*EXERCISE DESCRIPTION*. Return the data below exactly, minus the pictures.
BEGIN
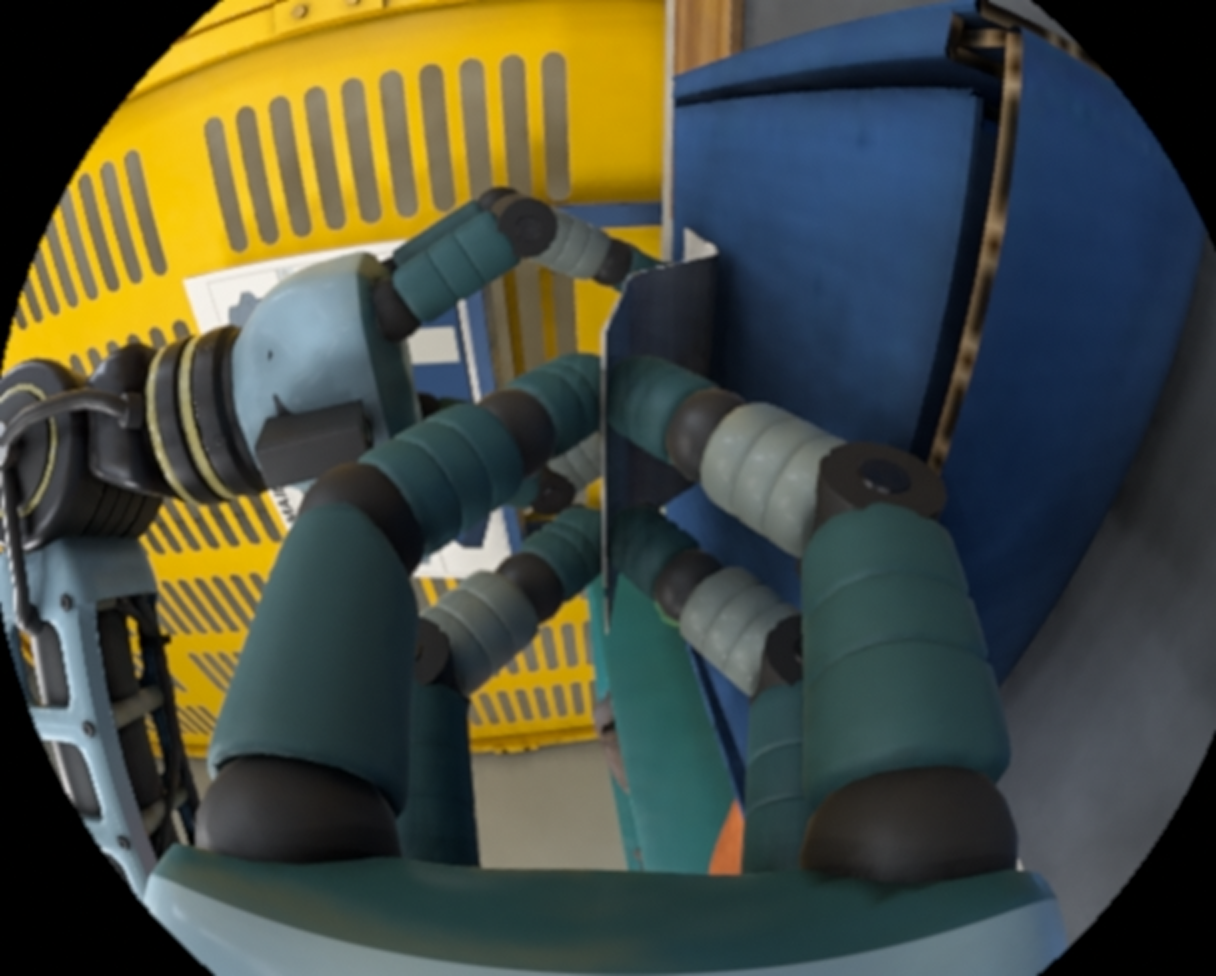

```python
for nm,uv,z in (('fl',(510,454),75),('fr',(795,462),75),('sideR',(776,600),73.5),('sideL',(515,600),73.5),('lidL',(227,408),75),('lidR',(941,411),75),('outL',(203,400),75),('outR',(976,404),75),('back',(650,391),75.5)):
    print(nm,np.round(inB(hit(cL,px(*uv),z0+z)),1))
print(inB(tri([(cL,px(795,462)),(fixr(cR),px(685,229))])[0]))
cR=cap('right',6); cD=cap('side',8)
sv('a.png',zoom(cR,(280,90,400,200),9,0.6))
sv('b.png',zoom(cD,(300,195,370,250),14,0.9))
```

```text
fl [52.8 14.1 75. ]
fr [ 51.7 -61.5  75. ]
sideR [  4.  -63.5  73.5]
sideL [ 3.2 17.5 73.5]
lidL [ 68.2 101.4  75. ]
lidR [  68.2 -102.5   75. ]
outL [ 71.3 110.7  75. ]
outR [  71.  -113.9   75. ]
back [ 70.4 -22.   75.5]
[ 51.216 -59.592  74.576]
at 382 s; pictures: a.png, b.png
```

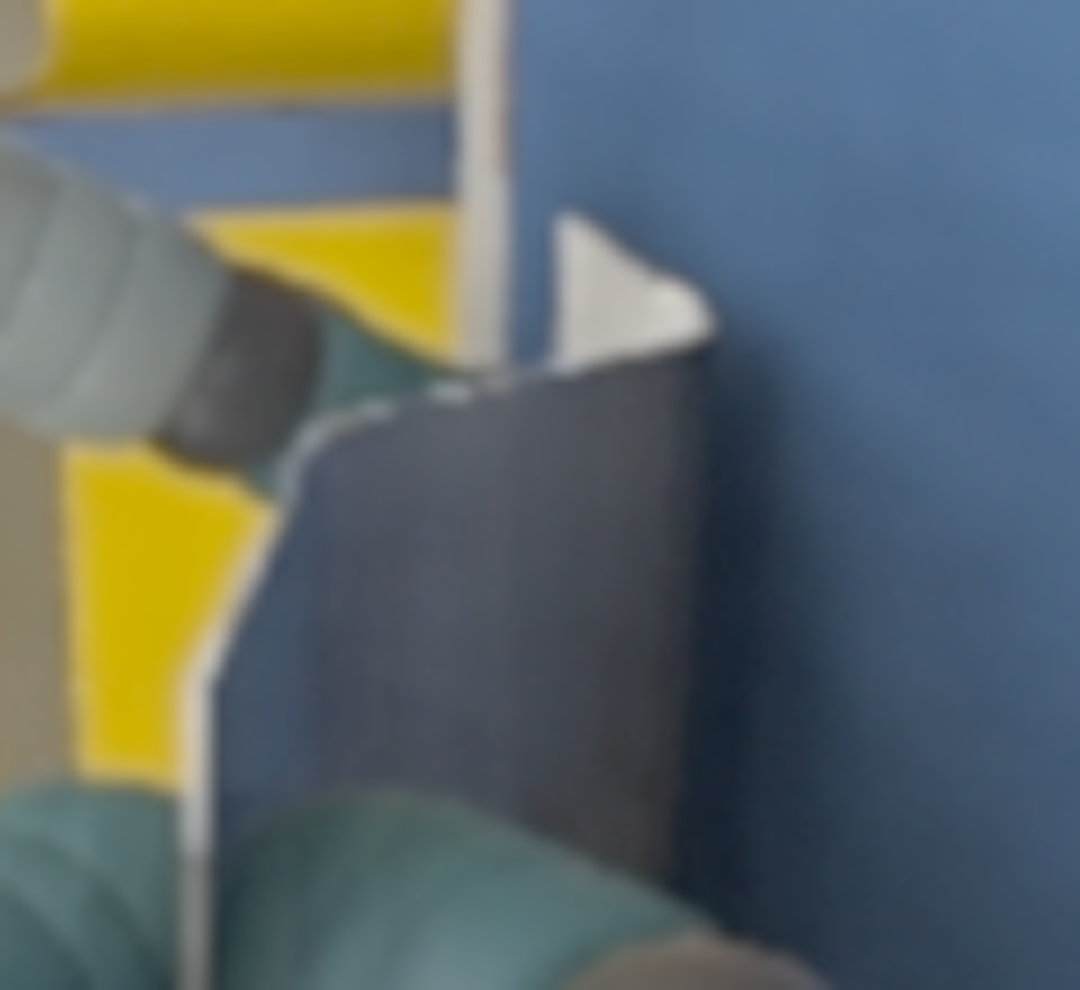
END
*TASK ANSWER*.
```python
for nm,uv,z in (('fl',(510,454),75),('fr',(795,462),75),('sideR',(776,600),73.5),('sideL',(515,600),73.5),('lidL',(227,408),75),('lidR',(941,411),75),('outL',(203,400),75),('outR',(976,404),75),('back',(650,391),75.5)):
    print(nm,np.round(inB(hit(cL,px(*uv),z0+z)),1))
print(inB(tri([(cL,px(795,462)),(fixr(cR),px(685,229))])[0]))
cR=cap('right',6); cD=cap('side',8)
sv('a.png',zoom(cR,(280,90,400,200),9,0.6))
sv('b.png',zoom(cD,(300,195,370,250),14,0.9))
```

```text
fl [52.8 14.1 75. ]
fr [ 51.7 -61.5  75. ]
sideR [  4.  -63.5  73.5]
sideL [ 3.2 17.5 73.5]
lidL [ 68.2 101.4  75. ]
lidR [  68.2 -102.5   75. ]
outL [ 71.3 110.7  75. ]
outR [  71.  -113.9   75. ]
back [ 70.4 -22.   75.5]
[ 51.216 -59.592  74.576]
at 382 s; pictures: a.png, b.png
```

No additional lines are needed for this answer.